The authors further benchmarked the assays by measuring the editing at computationally predicted, homology-dependent sites with NGS. More than 75,000 sites with up to five mismatches or three mismatches with one gap were included and sequenced in triplicate via hybrid-capture Illumina sequencing on control and gRNA-treated samples, with a median sequencing coverage of ∼2,300 × . Sites with a statistically significant difference between control and treated samples, at least 500 × coverage, and at least 0.2% indel frequency in any replicate were annotated as verified off-target sites.
Using these filters, 51 sites were identified across all eight gRNAs, including nine sites with perfect complementarity to the gRNA spacer sequences. Fifty of the sites were nominated by at least one of the genome-wide assays, with 45 of the sites nominated by all three replicates of all three methods. The one site that was not nominated by any of the three assays was later shown by rhAmpSeq to likely be a false-positive of the sequence confirmation step (the site contained a long homopolymeric stretch near the cleavage site that can cause sequencing errors).
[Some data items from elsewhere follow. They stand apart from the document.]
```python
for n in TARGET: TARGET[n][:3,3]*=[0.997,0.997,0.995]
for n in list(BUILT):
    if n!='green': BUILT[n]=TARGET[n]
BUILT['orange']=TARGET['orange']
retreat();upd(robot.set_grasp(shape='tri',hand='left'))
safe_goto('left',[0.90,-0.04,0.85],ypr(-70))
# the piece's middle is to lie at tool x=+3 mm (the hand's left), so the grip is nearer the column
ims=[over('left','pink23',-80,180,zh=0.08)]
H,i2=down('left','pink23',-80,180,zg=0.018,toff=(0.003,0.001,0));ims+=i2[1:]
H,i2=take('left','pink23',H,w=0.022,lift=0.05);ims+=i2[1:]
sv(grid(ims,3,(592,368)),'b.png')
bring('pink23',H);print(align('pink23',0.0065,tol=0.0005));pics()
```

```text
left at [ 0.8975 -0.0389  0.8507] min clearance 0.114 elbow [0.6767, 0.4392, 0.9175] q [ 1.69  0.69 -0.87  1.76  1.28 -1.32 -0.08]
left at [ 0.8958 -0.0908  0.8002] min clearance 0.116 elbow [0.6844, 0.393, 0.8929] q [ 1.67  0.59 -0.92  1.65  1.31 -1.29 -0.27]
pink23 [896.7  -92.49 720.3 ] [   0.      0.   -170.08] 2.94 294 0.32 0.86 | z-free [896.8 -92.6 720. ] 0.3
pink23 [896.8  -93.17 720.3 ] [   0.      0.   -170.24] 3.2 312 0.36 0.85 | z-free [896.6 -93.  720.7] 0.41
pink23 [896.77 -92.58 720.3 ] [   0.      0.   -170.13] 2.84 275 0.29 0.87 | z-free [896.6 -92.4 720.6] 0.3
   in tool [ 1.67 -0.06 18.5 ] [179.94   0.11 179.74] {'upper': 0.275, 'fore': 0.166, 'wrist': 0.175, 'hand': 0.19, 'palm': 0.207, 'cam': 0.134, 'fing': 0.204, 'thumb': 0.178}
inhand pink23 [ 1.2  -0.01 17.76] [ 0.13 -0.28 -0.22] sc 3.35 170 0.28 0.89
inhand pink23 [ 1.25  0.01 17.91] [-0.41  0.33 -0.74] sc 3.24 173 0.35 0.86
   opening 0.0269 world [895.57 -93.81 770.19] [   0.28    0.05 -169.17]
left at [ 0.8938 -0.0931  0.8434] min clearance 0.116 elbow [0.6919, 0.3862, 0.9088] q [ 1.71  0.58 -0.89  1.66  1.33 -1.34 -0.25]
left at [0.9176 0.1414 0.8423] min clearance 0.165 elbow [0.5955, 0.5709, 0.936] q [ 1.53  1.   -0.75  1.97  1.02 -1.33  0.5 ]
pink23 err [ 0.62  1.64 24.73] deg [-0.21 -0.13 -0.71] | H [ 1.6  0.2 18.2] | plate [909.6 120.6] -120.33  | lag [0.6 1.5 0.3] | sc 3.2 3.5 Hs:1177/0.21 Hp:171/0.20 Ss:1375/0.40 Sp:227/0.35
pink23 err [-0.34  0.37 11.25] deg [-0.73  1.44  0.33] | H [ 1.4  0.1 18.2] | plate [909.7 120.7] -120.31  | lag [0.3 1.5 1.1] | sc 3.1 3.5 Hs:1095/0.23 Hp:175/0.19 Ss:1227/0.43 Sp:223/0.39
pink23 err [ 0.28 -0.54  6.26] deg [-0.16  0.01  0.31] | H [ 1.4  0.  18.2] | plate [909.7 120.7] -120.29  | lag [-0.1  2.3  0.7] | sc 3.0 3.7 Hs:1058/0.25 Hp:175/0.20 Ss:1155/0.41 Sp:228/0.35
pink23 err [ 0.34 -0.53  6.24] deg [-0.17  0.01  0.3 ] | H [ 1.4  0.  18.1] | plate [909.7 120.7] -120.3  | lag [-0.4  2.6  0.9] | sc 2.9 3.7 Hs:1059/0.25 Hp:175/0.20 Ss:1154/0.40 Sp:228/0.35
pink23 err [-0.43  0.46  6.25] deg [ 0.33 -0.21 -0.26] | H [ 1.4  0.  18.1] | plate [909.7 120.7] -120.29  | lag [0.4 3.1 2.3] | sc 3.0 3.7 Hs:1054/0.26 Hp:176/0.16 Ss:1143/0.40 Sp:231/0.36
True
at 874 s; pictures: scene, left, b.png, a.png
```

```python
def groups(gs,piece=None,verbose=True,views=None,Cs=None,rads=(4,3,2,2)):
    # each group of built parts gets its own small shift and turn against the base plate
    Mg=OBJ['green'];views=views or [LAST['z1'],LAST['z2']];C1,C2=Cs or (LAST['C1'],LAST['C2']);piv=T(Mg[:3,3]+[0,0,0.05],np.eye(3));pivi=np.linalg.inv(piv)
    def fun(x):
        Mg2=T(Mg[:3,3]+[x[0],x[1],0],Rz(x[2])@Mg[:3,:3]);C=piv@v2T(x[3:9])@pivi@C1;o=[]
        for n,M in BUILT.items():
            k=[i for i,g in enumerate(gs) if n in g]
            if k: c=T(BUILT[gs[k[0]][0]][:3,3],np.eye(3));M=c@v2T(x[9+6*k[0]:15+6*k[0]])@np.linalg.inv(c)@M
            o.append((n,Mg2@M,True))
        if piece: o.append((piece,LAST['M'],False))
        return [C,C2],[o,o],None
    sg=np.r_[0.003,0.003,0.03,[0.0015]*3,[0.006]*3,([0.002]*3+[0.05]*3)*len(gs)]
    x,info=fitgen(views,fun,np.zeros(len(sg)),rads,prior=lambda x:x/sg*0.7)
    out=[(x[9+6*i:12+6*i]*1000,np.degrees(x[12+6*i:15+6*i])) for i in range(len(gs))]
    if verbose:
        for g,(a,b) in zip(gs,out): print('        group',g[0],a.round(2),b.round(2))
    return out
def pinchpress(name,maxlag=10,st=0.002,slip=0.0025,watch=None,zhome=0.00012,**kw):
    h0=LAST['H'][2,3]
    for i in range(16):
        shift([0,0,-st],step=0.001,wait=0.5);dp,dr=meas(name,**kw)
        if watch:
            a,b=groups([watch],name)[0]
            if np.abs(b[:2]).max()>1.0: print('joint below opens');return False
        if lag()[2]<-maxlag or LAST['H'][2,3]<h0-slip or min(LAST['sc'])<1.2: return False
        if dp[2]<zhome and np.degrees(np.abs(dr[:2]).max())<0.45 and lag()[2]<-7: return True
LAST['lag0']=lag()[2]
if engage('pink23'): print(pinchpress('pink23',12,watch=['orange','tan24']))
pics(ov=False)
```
Interestingly, 158 sites were nominated by all three genome-wide methods but were not annotated as verified hits during the sequence confirmation step. The authors followed up 152 of these sites with rhAmpSeq; only six of the sites had indel frequencies >0.2% and <0.36%, suggesting that if these are true off-target sites, the editing indel frequency is <0.2% and near the limits of NGS detection. The authors also observed the highest correlation of read counts and editing rates with GUIDE-seq. CIRCLE-seq had some correlation as well, but SITE-seq had no correlation between indel frequencies and read counts in the tested conditions.
Overall, this study is the most comprehensive evaluation of genome-wide off-target assays reported to date. Remarkably, the authors would have been able to predict all sequence-confirmed edited sites for all test gRNAs with a combination of any one of the genome-wide homology independent assays and an in silico nomination space of up to two mismatches and one gap. Accordingly, they suggest using both homology-dependent and homology-independent methods to nominate potential off-target sites and to follow up on predicted sites using sequence confirmation with a read depth greater than 5,000 × . Moreover, combining hits from multiple replicates of any one assay improves the reliability and likelihood of identifying low-frequency sites. In addition, the authors recommend considering the genomic context of an off-target edit. This is perhaps the most important and most difficult recommendation to follow, as most off-target edits are likely benign—a notion that is quite challenging to demonstrate experimentally and conclusively.
This report from CRISPR Therapeutics appears shortly after a groundbreaking clinical study from the same company (plus academic and industry collaborators) reporting some exciting results for sickle cell disease and beta-thalassemia. 6 While it might not trigger the same giddy headlines as the clinical study, this CRISPR Journal report is a significant study in its own right. As a community, it is essential that we come together to determine empirically the best approaches to mitigate the risk of off-target editing for therapeutic applications. This exhaustive study by Chaudhari et al. provides an informative data set with well-supported recommendations.